Ma una "soluzione in tasca" per l'ex Ilva ancora non c'è. Alla scadenza delle 48 ore, intimate dal governo ad Arcelor Mittal per tornare sui suoi passi, ad ammettere che servirà ancora tempo è il premier Giuseppe Conte, affrontando l'ira e lo sconforto di operai e cittadini di Taranto davanti ai cancelli dello stabilimento. L'azienda per ora tace, nonostante il pressing di tutto il governo che è compatto sull'indicare la trattativa con Mittal, per ora, come la strada maestra da percorrere per risolvere la crisi. La giornata è stata segnata dallo sciopero di 24 ore indetto dai sindacati, da Jindal, a capo della vecchia cordata concorrente, che si è definitivamente sfilata e da Moody's che ha avvisato Mittal del rating a rischio se non si perseguirà, velocemente, la strada dell'addio all'acciaieria italiana. Ma sulla scena si affaccia, accanto all'estrema ratio della nazionalizzazione, anche l'ipotesi di un nuovo interesse, questa volta dalla Cina, nei confronti del polo siderurgico. Ci sarebbero contatti, solo informali, ma nel carnet delle mosse per uscire dall'empasse, ci sarebbe anche l'idea di indire una nuova gara. "Non ho la soluzione in tasca, vedremo nei prossimi giorni" ha detto Conte circondato da una folla che, a gran voce, chiede la chiusura dello stabilimento. Solo qualcuno accenna alla possibilità di una riconversione, con il conseguente impiego degli operati per la bonifica.

E comunque, senza concedere un nuovo "scudo" penale.
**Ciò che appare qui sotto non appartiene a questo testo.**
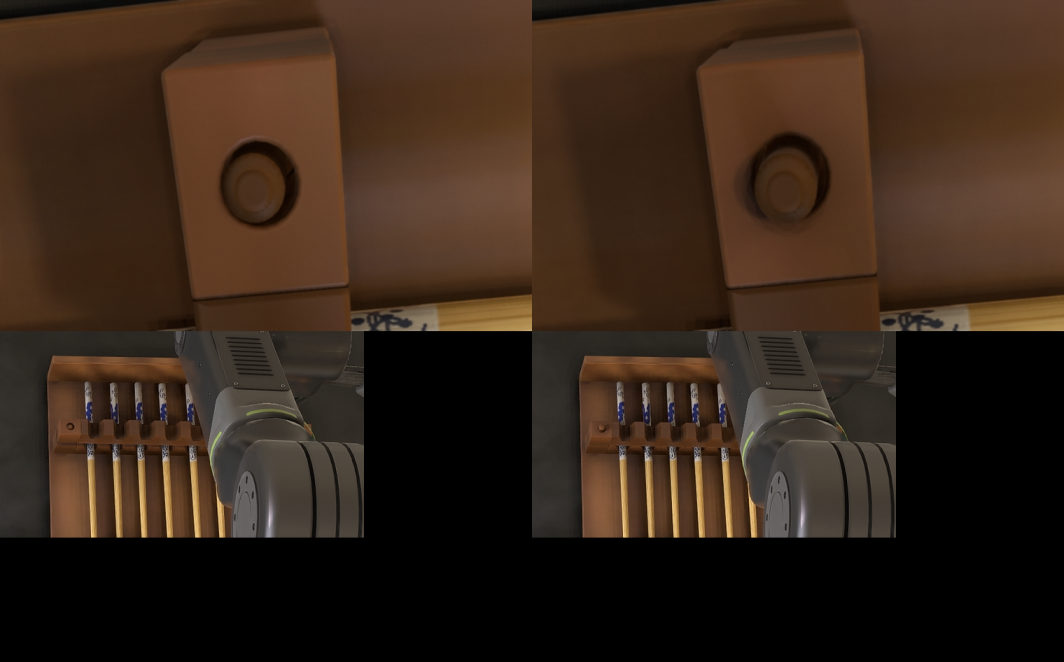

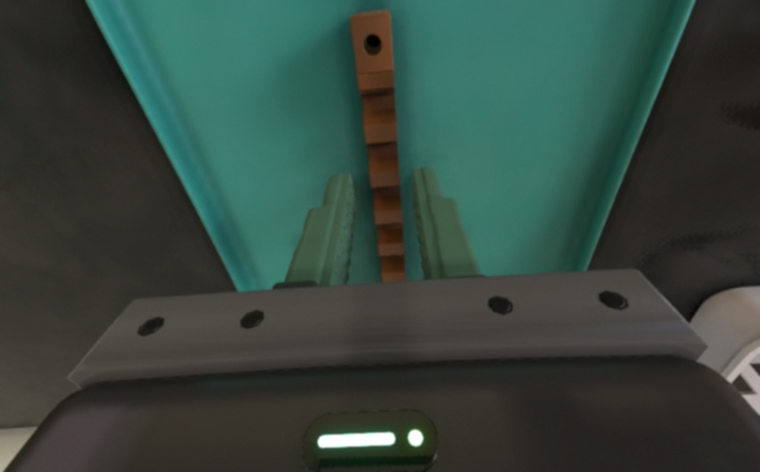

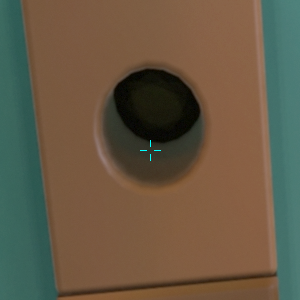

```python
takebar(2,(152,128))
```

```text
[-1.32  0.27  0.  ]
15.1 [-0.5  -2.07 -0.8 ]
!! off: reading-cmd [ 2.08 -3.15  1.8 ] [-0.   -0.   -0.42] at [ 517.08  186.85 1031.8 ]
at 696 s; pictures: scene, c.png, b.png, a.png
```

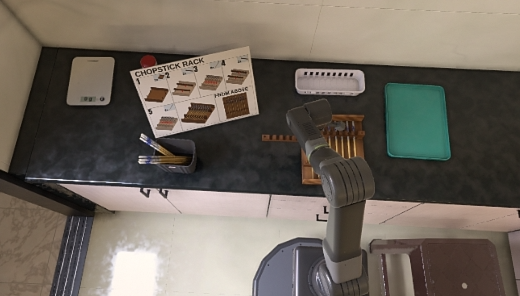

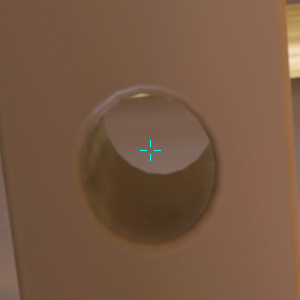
Se servisse a togliere "alibi" a Mittal per giustificare l'abbandono dell'acciaieria, è il ragionamento che si fa nel governo e nella maggioranza in queste ore, si potrebbe anche immaginare di ripristinare una 'copertura', estesa e non esclusivamente per il caso dell'ex Ilva. Ma la questione è bollente, perché rischierebbe di spaccare il Movimento 5 Stelle e di mettere pericolosamente in bilico l'esperienza giallorossa. Tanto che anche Italia Viva, che per prima aveva annunciato un emendamento al decreto fiscale aspetta di vedere come si evolverà la situazione nelle prossime ore. "La Lega che cura i suoi interessi in borsa presenta un emendamento, ma che lo presentino anche partiti della maggioranza senza un accordo è un problema" dice il leader M5S Luigi Di Maio lanciando un avvertimento al Pd e sferrando allo stesso tempo una stoccata all'ex alleato ("non abbiamo bond di Mittal" sono pronte "querele" la risposta della Lega).
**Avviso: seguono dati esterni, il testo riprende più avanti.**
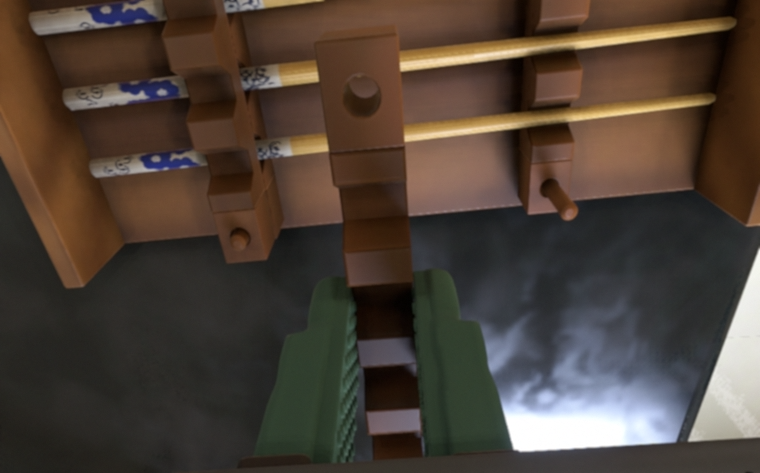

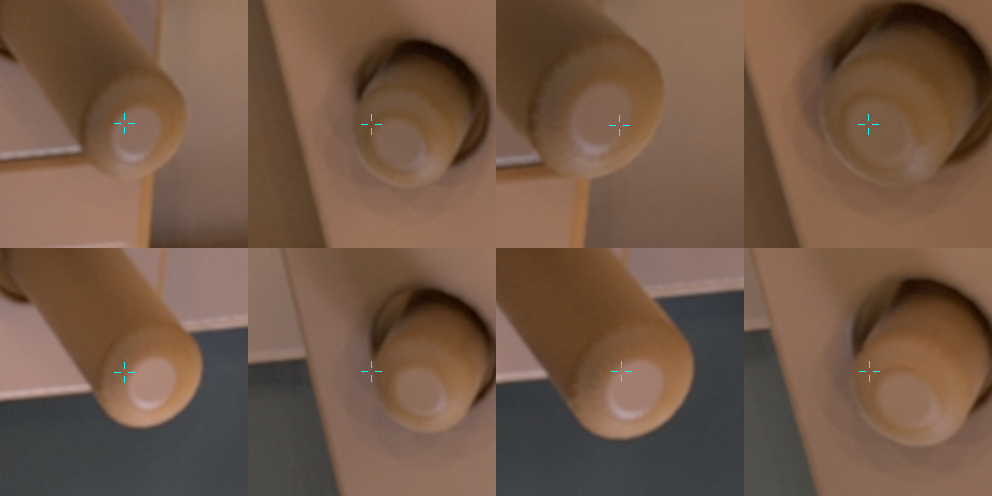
Di Maio resta convinto che sia necessario "obbligare Arcelor Mittal a restare a Taranto". Chiedere di andare via, attacca il ministro degli Esteri, "è un'azione inaccettabile che non è presupposto per il dialogo. Mettere sulla strada 5.000 persone mi sembra assurdo". Ora l'azienda, si sta "rimangiando" l'accordo ma non può pensare che "le cambiali le paghi lo Stato". Mittal "adempia ai propri impegni, deve sviluppare investimenti, il piano ambientale, il piano industriale che si è impegnata a portare avanti", dice anche il ministro dell'Economia Roberto Gualtieri, precisando che al momento "questa è la prospettiva del governo". Il piano A che per il momento va perseguito fino in fondo, facendo tutto il possibile per sventare un esito drammatico per l'area di Taranto e per il Paese. La nazionalizzazione, insomma, resta sullo sfondo, anche se è lo stesso ministro dello Sviluppo economico, che in questo momento ha in mano la trattativa insieme al premier, ad ammettere che non è più un "tabù", mentre per il ministro pugliese degli Affari Regionali, Francesco Boccia, l'acciaio resta "strategico" e "se il mercato fallisce non è uno scandalo ma semplicemente giusto che se ne occupi lo Stato". Certo, non bisogna dimenticare che un ingresso dello stato potenzialmente sarebbe in contrasto con le regole comunitarie, ma è una strada da percorrere in assenza di un accordo, dice l'ad di Intesa Sanpaolo, Carlo Messina: l'istituto per primo ha accolto la richiesta arrivata dai sindacati, e sostenuta dall'Abi, di sospendere, per un anno, le rate di mutui e prestiti per i lavoratori e i fornitori del gruppo.